At SGS, we have an open corporate and international culture. We offer a dynamic work environment in a leading global company. Our high professional standards and our sustainability approach guarantee you a future-oriented work environment. We invest in our employees for the long term and are committed to supporting your development within the company. Our business principles include: Integrity, Health, Safety & Environment, Quality & Professionalism, Respect, Sustainability, and Leadership.
Job Description
As an In-house Clinician, you are a key member of the clinical team within Notified body. You work together with a group of clinicians and specialized product reviewers for the conformity assessment process of medical device.
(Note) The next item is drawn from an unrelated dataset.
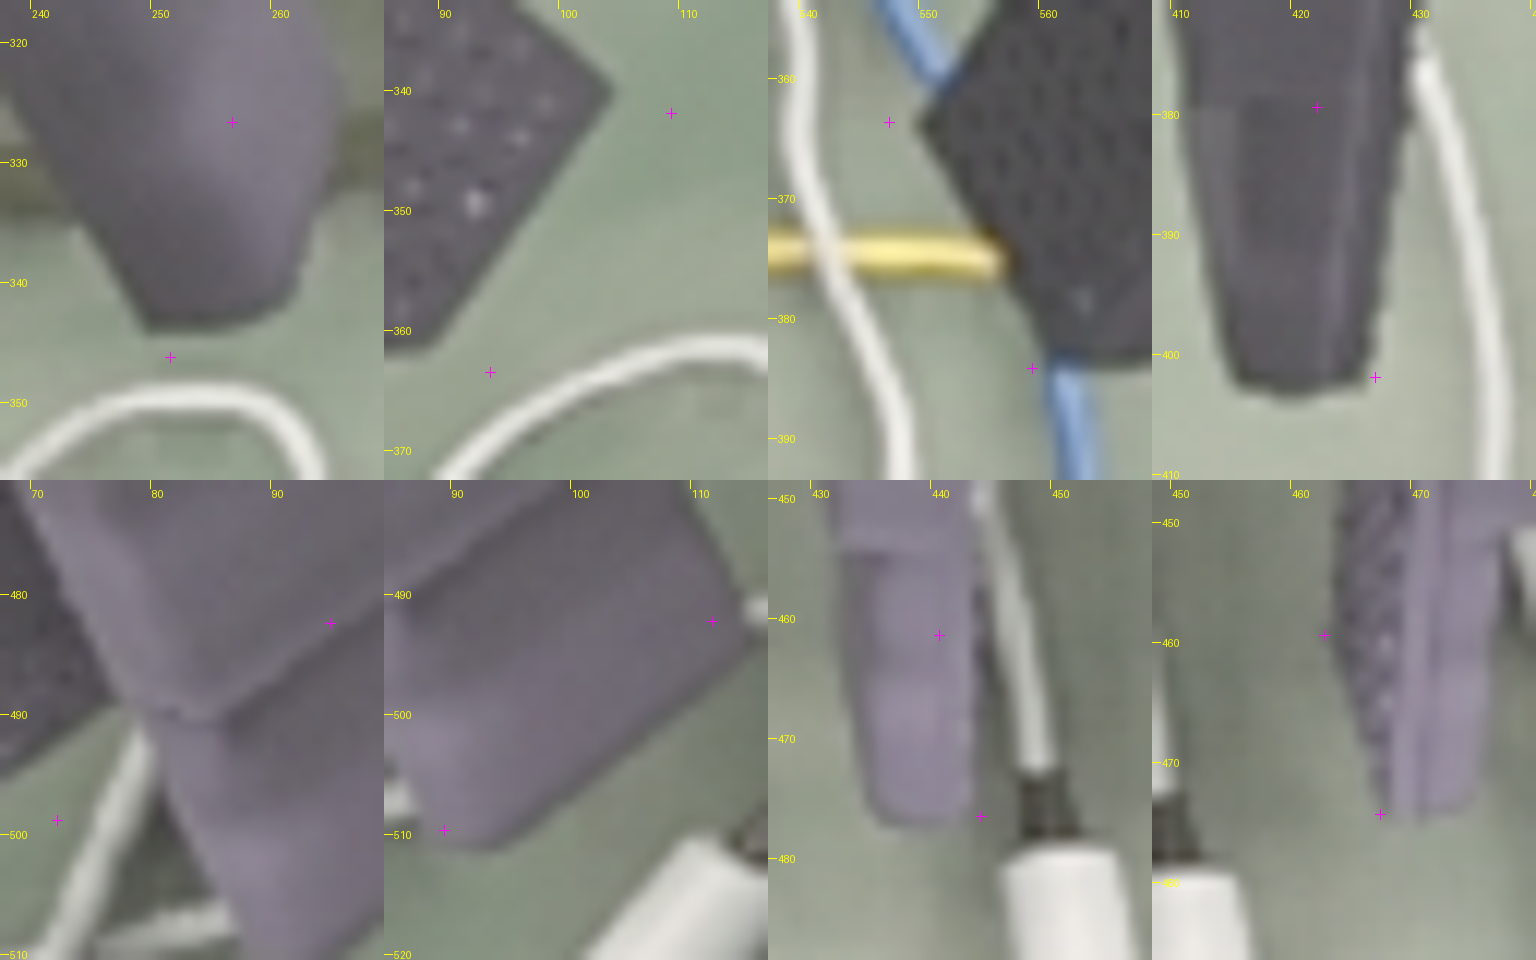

With your clinical expertise, you will provide clinical oversight to ensure that our clinical evaluation assessment of Medical Devices complies with EU MDR regulations.
This role is fully remote and we are only open to candidates with a valid work permit for the country of their residence.
More Specifically, You Will

• Act as the primary clinical expertise within SGS Medical Device certification activities.
• Review and scientifically challenge the clinical data contained within the clinical evaluation, and any associated clinical investigations.
• Act as coordinator and guide external clinical expert in the clinical assessment and evaluate the results.
• Be able to draw records and reports regarding clinical assessment, and make recommendation to Notified Body’s decision maker.
• Develop, update and maintain appropriate training packages (with a focus of clinical evaluation assessments) for clinical experts and clinical specialists.
• Offer appropriate clinical input into client queries and meetings.
• Act as a final reviewer with regards to clinical aspects according to EU MDR regulation.
  

• A qualified Dentist with minimum two years of working experience is a must have.
• University degree (Dentistry) plus further academic training in a clinically research and/or medical device related area.
• Fluent in English, reading and writing.
  

• Knowledge of the Medical Device Regulation (MDR) and relevant guidance documents (e.g., MDCG, MEDDEV).
• At least two years experience in the assessment of clinical data for medical devices in a Notified Body would be a strong advantage.
• Experience working with a Notified Body and/or experience writing or assessing Clinical Evaluation Reports (CERs).
  

• We provide remote working environment.
• Opportunity to work with a global leader in inspection, verification, testing, and certification.
• Collaborative and inclusive work environment.
• Working Hours: This role is a part‑time position at 40% FTE (approximately 2 days per week).
• Opportunities for professional growth and development.